Trotsky founded the Left Opposition in 1923, which was established to oppose the growth of bureaucratism, nationalism, and inequality in the Soviet Union under Stalin’s leadership. He was an outspoken defender of the perspective of internationalism against the program of “socialism in one country”, which the Stalinist bureaucracy advanced as part of the defense of its own power and privileges.
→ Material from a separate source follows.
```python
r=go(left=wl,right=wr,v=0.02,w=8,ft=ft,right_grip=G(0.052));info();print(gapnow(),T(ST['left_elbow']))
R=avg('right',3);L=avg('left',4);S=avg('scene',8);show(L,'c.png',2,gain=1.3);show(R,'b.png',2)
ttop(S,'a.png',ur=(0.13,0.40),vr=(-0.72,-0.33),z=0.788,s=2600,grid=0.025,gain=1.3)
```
Because of his intransigent opposition to Stalinism, he was expelled from the Communist Party in 1927, sent into exile in Central Asia in 1928, and ultimately banished from the Soviet Union in 1929. In 1933, Trotsky warned that the policies pursued by the Stalinist Communist Party in Germany, if not changed, would pave the way for the coming to power of Hitler by politically disorienting and organizationally disarming the working class in the face of the fascist threat. After his warnings were proven correct, Trotsky concluded that Stalin’s betrayal of the German working class meant that the Third International could not be reformed. In 1938, he founded the Fourth International. Trotsky was murdered in 1940 in Mexico, where he had been given asylum, by a Stalinist agent.

In addition to his political work, Trotsky was a major Marxist theoretician. He elaborated the theory of “permanent revolution”, which explained why an economically backward country like Russia was driven onto the path of socialist revolution despite the fact that it had a comparatively low level of capitalist development. Trotsky’s theory ultimately formed the basis for the October 1917 revolution.
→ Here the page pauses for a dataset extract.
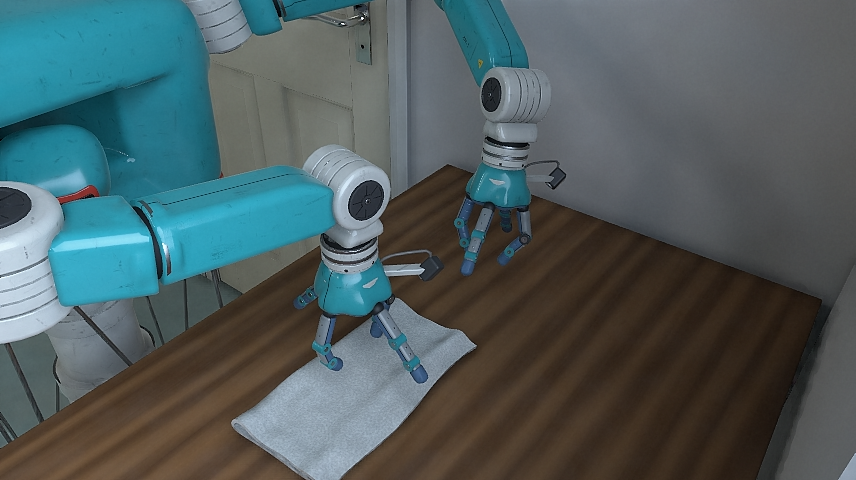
His letters and articles explaining the class nature of the Soviet state, written in the context of an inner-party debate that took place in 1939-1940 within the Trotskyist movement and collected in the volume In Defense of Marxism, are a brilliant example of the application of the dialectical materialist method to the analysis of contemporary political questions and problems of party program and perspective.

Trotsky’s prediction, outlined most explicitly in The Revolution Betrayed, that unless the working class in the USSR regained power through a political revolution, the Stalinist bureaucracy would bring about the restoration of capitalism, was proven correct by the events of 1989-1991.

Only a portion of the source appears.